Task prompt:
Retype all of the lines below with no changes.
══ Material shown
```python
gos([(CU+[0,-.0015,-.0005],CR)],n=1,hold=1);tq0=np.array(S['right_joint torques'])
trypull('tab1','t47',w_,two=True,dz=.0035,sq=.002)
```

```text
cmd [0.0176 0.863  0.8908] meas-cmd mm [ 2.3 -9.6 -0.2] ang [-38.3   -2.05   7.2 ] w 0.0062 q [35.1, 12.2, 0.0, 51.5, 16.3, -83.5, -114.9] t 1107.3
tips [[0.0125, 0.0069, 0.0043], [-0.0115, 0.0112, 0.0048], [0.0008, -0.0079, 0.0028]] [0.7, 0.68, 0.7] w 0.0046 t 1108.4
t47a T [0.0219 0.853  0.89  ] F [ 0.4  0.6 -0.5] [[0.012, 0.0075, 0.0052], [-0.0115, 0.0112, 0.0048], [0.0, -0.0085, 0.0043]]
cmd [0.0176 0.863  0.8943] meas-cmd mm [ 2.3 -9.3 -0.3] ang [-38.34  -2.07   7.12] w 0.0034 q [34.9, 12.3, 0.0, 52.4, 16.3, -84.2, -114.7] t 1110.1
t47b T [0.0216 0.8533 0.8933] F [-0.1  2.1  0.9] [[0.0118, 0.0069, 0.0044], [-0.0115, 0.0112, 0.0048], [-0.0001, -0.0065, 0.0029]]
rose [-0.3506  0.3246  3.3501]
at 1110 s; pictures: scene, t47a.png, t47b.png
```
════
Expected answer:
```python
gos([(CU+[0,-.0015,-.0005],CR)],n=1,hold=1);tq0=np.array(S['right_joint torques'])
trypull('tab1','t47',w_,two=True,dz=.0035,sq=.002)
```

```text
cmd [0.0176 0.863  0.8908] meas-cmd mm [ 2.3 -9.6 -0.2] ang [-38.3   -2.05   7.2 ] w 0.0062 q [35.1, 12.2, 0.0, 51.5, 16.3, -83.5, -114.9] t 1107.3
tips [[0.0125, 0.0069, 0.0043], [-0.0115, 0.0112, 0.0048], [0.0008, -0.0079, 0.0028]] [0.7, 0.68, 0.7] w 0.0046 t 1108.4
t47a T [0.0219 0.853  0.89  ] F [ 0.4  0.6 -0.5] [[0.012, 0.0075, 0.0052], [-0.0115, 0.0112, 0.0048], [0.0, -0.0085, 0.0043]]
cmd [0.0176 0.863  0.8943] meas-cmd mm [ 2.3 -9.3 -0.3] ang [-38.34  -2.07   7.12] w 0.0034 q [34.9, 12.3, 0.0, 52.4, 16.3, -84.2, -114.7] t 1110.1
t47b T [0.0216 0.8533 0.8933] F [-0.1  2.1  0.9] [[0.0118, 0.0069, 0.0044], [-0.0115, 0.0112, 0.0048], [-0.0001, -0.0065, 0.0029]]
rose [-0.3506  0.3246  3.3501]
at 1110 s; pictures: scene, t47a.png, t47b.png
```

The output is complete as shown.